Plasma was obtained by Ficoll-Hypaque gradient centrifugation of whole blood. Viral RNA was extracted from plasma using the QIAamp Viral RNA Mini kit (Qiagen Inc, Valencia, CA). 2 μl of RNA was used for one-tube reverse transcriptase polymerase chain reaction (RT-PCR) using the Superscript One-Step RT-PCR for Long Templates kit (Invitrogen, Carlsbad, CA) to amplify a fragment of gag (HXB2 positions 1577–2040, 463 bp), part of the pol gene encoding the protease (PR) enzyme (HXB2 positions 2241-2577, 336 bp), as well as the C2-V5 region of env (HXB2 positions 7001–7647, 646 bp). 2 μl of first-round product was then used in a nested PCR using the Platinum PCR SuperMix High Fidelity system (Invitrogen, Carlsbad, CA). The gag fragment was amplified using the outer primers H1G777 and H1P202 and the inner primers H1gag1584 and G17 [20]. The PR region of pol was amplified using the outer primers NYUPOL6, NYUPOL7 and NYUPOL8 and the inner primers NYUPOL9 and NYUPOL10 [19]. All the primers have previously been described. The amplification conditions for the gag and pol fragments for the one-tube RT-PCR was one cycle of 50 °C for 30 minutes and 94 °C for 2 minutes, followed by 40 cycles of 94 °C for 15 seconds, 50 °C for 30 seconds and 68 °C for 1 minute, ending with a single extension cycle at 72 °C for 7 minutes. For the second-round PCR, the above protocol was used for 35 cycles, beginning with the 94 °C denaturation step. To amplify the C2-V5 region of env the previously described outer primers ED5 and ED12 and the inner primers ES7 and ES8 were used [21]. The amplification conditions for the env fragment for the one-tube RT-PCR was one cycle of 50 °C for 30 minutes, followed by 3 cycles of 94 °C, 55 °C, and 72 °C each for 1 minute. This was followed by 32 cycles of 94 °C for 15 seconds, 55 °C for 45 seconds and 72 °C for 1 minute, ending with a single extension cycle at 72 °C for 7 minutes. For the second-round PCR, the above protocol was repeated without the RT step. Polymerase chain reaction products were directly sequenced at the 5’and 3’ ends using the respective outer primers.

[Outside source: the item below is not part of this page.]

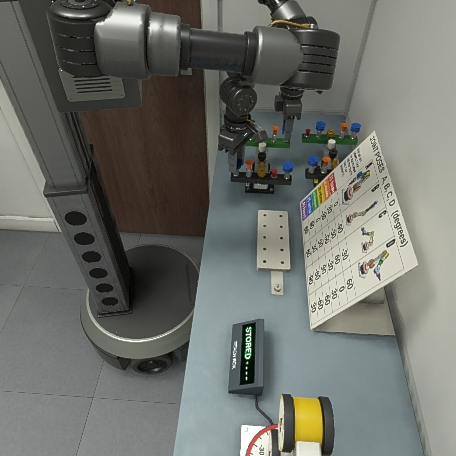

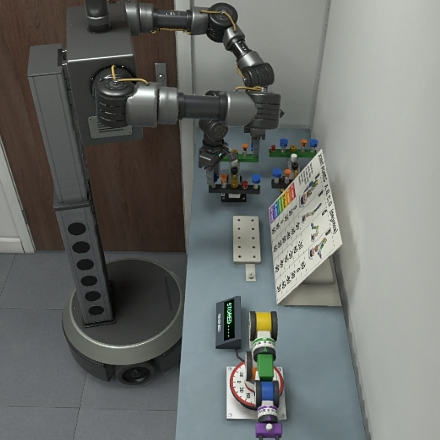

The sequences were automatically aligned with identical regions of reference sequences of all known HIV-1 group M (sub-)subtypes and CRFs from the Los Alamos HIV database using CLUSTAL X^{, and manually cropped using Seaview [13,22,23]. Phylogenetic analyses were conducted using MEGA version 4 software package [24]. Pairwise evolutionary distances were estimated using Kimura’s two-parameter method, and phylogenetic trees were constructed by neighbor-joining [25,26]. Clustering of sequences with a bootstrap value of more than 60% was used for subtyping. All sequences were included in a single phylogenetic tree for each locus in order to identify and omit highly related sequences and avoid study subject resampling. No such sequences were found.}

Differences in the proportions of each (sub)subtype or CRF at each locus, and of URFs and SGRs at each study period for each geographic region were evaluated using a Two-way chi-square test (95% confidence interval).

The sequences generated for this study are available from GenBank with the accession numbers GU047883–GU048094.